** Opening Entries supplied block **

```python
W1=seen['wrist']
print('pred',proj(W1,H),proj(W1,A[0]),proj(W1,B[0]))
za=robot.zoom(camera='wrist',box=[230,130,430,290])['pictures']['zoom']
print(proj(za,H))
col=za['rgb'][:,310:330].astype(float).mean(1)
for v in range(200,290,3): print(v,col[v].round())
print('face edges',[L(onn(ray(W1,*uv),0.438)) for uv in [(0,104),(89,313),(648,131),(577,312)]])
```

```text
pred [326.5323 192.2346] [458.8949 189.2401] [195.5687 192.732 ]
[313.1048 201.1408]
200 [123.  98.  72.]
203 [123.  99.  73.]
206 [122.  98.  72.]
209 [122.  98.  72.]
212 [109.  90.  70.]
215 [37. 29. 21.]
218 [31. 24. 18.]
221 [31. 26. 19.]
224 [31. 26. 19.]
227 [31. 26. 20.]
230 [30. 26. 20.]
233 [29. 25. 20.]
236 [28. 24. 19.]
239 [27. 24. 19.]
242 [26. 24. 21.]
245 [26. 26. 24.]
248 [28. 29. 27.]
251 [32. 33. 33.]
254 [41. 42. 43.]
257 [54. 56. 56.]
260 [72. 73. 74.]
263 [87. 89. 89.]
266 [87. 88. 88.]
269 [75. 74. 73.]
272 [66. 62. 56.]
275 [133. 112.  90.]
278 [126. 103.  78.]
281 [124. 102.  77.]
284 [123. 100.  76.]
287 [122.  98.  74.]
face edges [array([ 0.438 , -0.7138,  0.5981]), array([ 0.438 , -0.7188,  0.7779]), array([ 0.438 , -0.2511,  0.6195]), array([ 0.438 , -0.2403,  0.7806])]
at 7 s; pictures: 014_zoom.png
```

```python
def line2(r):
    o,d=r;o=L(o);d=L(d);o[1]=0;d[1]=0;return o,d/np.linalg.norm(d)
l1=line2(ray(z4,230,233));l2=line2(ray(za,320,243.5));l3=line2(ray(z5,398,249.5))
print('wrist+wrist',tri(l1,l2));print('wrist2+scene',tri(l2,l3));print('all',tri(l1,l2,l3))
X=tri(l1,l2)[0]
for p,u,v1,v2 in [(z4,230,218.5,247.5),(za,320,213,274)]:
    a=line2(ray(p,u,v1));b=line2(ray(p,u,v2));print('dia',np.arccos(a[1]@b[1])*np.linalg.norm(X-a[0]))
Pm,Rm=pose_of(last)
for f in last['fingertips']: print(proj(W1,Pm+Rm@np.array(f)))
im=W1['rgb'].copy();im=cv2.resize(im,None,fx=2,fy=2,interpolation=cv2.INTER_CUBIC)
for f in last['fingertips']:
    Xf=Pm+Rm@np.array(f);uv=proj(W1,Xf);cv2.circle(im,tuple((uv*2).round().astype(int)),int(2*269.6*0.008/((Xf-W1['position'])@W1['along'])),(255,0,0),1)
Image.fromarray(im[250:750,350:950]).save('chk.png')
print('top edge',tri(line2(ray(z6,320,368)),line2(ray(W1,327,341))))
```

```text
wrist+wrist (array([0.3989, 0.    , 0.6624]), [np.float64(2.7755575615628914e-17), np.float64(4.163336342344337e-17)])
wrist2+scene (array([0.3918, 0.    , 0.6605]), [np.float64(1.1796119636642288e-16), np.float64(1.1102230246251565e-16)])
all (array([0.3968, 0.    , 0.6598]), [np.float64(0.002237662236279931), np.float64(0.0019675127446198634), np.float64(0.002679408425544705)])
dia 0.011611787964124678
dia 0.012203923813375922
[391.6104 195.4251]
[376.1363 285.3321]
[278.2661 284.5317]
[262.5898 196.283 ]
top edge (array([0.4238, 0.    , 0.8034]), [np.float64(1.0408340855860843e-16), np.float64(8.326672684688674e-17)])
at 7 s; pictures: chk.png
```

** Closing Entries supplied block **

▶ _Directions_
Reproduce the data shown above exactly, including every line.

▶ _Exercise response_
```python
W1=seen['wrist']
print('pred',proj(W1,H),proj(W1,A[0]),proj(W1,B[0]))
za=robot.zoom(camera='wrist',box=[230,130,430,290])['pictures']['zoom']
print(proj(za,H))
col=za['rgb'][:,310:330].astype(float).mean(1)
for v in range(200,290,3): print(v,col[v].round())
print('face edges',[L(onn(ray(W1,*uv),0.438)) for uv in [(0,104),(89,313),(648,131),(577,312)]])
```

```text
pred [326.5323 192.2346] [458.8949 189.2401] [195.5687 192.732 ]
[313.1048 201.1408]
200 [123.  98.  72.]
203 [123.  99.  73.]
206 [122.  98.  72.]
209 [122.  98.  72.]
212 [109.  90.  70.]
215 [37. 29. 21.]
218 [31. 24. 18.]
221 [31. 26. 19.]
224 [31. 26. 19.]
227 [31. 26. 20.]
230 [30. 26. 20.]
233 [29. 25. 20.]
236 [28. 24. 19.]
239 [27. 24. 19.]
242 [26. 24. 21.]
245 [26. 26. 24.]
248 [28. 29. 27.]
251 [32. 33. 33.]
254 [41. 42. 43.]
257 [54. 56. 56.]
260 [72. 73. 74.]
263 [87. 89. 89.]
266 [87. 88. 88.]
269 [75. 74. 73.]
272 [66. 62. 56.]
275 [133. 112.  90.]
278 [126. 103.  78.]
281 [124. 102.  77.]
284 [123. 100.  76.]
287 [122.  98.  74.]
face edges [array([ 0.438 , -0.7138,  0.5981]), array([ 0.438 , -0.7188,  0.7779]), array([ 0.438 , -0.2511,  0.6195]), array([ 0.438 , -0.2403,  0.7806])]
at 7 s; pictures: 014_zoom.png
```

```python
def line2(r):
    o,d=r;o=L(o);d=L(d);o[1]=0;d[1]=0;return o,d/np.linalg.norm(d)
l1=line2(ray(z4,230,233));l2=line2(ray(za,320,243.5));l3=line2(ray(z5,398,249.5))
print('wrist+wrist',tri(l1,l2));print('wrist2+scene',tri(l2,l3));print('all',tri(l1,l2,l3))
X=tri(l1,l2)[0]
for p,u,v1,v2 in [(z4,230,218.5,247.5),(za,320,213,274)]:
    a=line2(ray(p,u,v1));b=line2(ray(p,u,v2));print('dia',np.arccos(a[1]@b[1])*np.linalg.norm(X-a[0]))
Pm,Rm=pose_of(last)
for f in last['fingertips']: print(proj(W1,Pm+Rm@np.array(f)))
im=W1['rgb'].copy();im=cv2.resize(im,None,fx=2,fy=2,interpolation=cv2.INTER_CUBIC)
for f in last['fingertips']:
    Xf=Pm+Rm@np.array(f);uv=proj(W1,Xf);cv2.circle(im,tuple((uv*2).round().astype(int)),int(2*269.6*0.008/((Xf-W1['position'])@W1['along'])),(255,0,0),1)
Image.fromarray(im[250:750,350:950]).save('chk.png')
print('top edge',tri(line2(ray(z6,320,368)),line2(ray(W1,327,341))))
```

```text
wrist+wrist (array([0.3989, 0.    , 0.6624]), [np.float64(2.7755575615628914e-17), np.float64(4.163336342344337e-17)])
wrist2+scene (array([0.3918, 0.    , 0.6605]), [np.float64(1.1796119636642288e-16), np.float64(1.1102230246251565e-16)])
all (array([0.3968, 0.    , 0.6598]), [np.float64(0.002237662236279931), np.float64(0.0019675127446198634), np.float64(0.002679408425544705)])
dia 0.011611787964124678
dia 0.012203923813375922
[391.6104 195.4251]
[376.1363 285.3321]
[278.2661 284.5317]
[262.5898 196.283 ]
top edge (array([0.4238, 0.    , 0.8034]), [np.float64(1.0408340855860843e-16), np.float64(8.326672684688674e-17)])
at 7 s; pictures: chk.png
```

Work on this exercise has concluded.